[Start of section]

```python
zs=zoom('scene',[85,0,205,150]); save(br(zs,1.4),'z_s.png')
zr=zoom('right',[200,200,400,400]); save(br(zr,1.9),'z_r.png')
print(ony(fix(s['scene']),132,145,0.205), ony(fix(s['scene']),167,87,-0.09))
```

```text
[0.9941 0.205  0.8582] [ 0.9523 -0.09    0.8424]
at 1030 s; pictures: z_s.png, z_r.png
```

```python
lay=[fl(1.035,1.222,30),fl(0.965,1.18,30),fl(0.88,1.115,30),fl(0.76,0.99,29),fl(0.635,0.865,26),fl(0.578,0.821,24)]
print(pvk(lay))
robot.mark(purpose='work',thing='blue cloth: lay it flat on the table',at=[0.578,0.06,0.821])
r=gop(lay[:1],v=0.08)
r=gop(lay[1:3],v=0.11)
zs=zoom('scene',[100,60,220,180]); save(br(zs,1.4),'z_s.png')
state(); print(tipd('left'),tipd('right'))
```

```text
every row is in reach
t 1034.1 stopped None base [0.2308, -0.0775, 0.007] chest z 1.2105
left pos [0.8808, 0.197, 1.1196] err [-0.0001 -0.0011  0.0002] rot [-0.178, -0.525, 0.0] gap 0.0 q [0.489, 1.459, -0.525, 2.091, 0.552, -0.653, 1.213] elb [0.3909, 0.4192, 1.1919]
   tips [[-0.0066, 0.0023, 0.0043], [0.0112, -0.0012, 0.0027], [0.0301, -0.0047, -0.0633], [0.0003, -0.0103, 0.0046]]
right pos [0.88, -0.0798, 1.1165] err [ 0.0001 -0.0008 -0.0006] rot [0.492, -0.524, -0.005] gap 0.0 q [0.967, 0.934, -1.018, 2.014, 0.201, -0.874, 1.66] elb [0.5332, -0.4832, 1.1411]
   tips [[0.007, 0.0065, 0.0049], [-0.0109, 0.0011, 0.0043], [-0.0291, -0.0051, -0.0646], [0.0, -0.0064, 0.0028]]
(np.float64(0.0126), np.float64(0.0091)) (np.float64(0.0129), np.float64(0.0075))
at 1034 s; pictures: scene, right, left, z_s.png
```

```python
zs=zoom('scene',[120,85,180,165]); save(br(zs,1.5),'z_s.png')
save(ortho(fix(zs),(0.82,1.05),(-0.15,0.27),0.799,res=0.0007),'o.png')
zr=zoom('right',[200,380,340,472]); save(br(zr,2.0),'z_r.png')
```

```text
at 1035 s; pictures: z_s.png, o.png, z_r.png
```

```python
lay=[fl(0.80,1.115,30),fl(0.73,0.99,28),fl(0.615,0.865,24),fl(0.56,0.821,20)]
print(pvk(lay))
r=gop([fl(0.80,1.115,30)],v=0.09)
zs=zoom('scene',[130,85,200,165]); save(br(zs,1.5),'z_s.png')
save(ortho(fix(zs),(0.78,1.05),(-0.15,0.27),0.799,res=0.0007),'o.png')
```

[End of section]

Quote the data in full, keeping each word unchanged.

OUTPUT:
```python
zs=zoom('scene',[85,0,205,150]); save(br(zs,1.4),'z_s.png')
zr=zoom('right',[200,200,400,400]); save(br(zr,1.9),'z_r.png')
print(ony(fix(s['scene']),132,145,0.205), ony(fix(s['scene']),167,87,-0.09))
```

```text
[0.9941 0.205  0.8582] [ 0.9523 -0.09    0.8424]
at 1030 s; pictures: z_s.png, z_r.png
```

```python
lay=[fl(1.035,1.222,30),fl(0.965,1.18,30),fl(0.88,1.115,30),fl(0.76,0.99,29),fl(0.635,0.865,26),fl(0.578,0.821,24)]
print(pvk(lay))
robot.mark(purpose='work',thing='blue cloth: lay it flat on the table',at=[0.578,0.06,0.821])
r=gop(lay[:1],v=0.08)
r=gop(lay[1:3],v=0.11)
zs=zoom('scene',[100,60,220,180]); save(br(zs,1.4),'z_s.png')
state(); print(tipd('left'),tipd('right'))
```

```text
every row is in reach
t 1034.1 stopped None base [0.2308, -0.0775, 0.007] chest z 1.2105
left pos [0.8808, 0.197, 1.1196] err [-0.0001 -0.0011  0.0002] rot [-0.178, -0.525, 0.0] gap 0.0 q [0.489, 1.459, -0.525, 2.091, 0.552, -0.653, 1.213] elb [0.3909, 0.4192, 1.1919]
   tips [[-0.0066, 0.0023, 0.0043], [0.0112, -0.0012, 0.0027], [0.0301, -0.0047, -0.0633], [0.0003, -0.0103, 0.0046]]
right pos [0.88, -0.0798, 1.1165] err [ 0.0001 -0.0008 -0.0006] rot [0.492, -0.524, -0.005] gap 0.0 q [0.967, 0.934, -1.018, 2.014, 0.201, -0.874, 1.66] elb [0.5332, -0.4832, 1.1411]
   tips [[0.007, 0.0065, 0.0049], [-0.0109, 0.0011, 0.0043], [-0.0291, -0.0051, -0.0646], [0.0, -0.0064, 0.0028]]
(np.float64(0.0126), np.float64(0.0091)) (np.float64(0.0129), np.float64(0.0075))
at 1034 s; pictures: scene, right, left, z_s.png
```

```python
zs=zoom('scene',[120,85,180,165]); save(br(zs,1.5),'z_s.png')
save(ortho(fix(zs),(0.82,1.05),(-0.15,0.27),0.799,res=0.0007),'o.png')
zr=zoom('right',[200,380,340,472]); save(br(zr,2.0),'z_r.png')
```

```text
at 1035 s; pictures: z_s.png, o.png, z_r.png
```

```python
lay=[fl(0.80,1.115,30),fl(0.73,0.99,28),fl(0.615,0.865,24),fl(0.56,0.821,20)]
print(pvk(lay))
r=gop([fl(0.80,1.115,30)],v=0.09)
zs=zoom('scene',[130,85,200,165]); save(br(zs,1.5),'z_s.png')
save(ortho(fix(zs),(0.78,1.05),(-0.15,0.27),0.799,res=0.0007),'o.png')
```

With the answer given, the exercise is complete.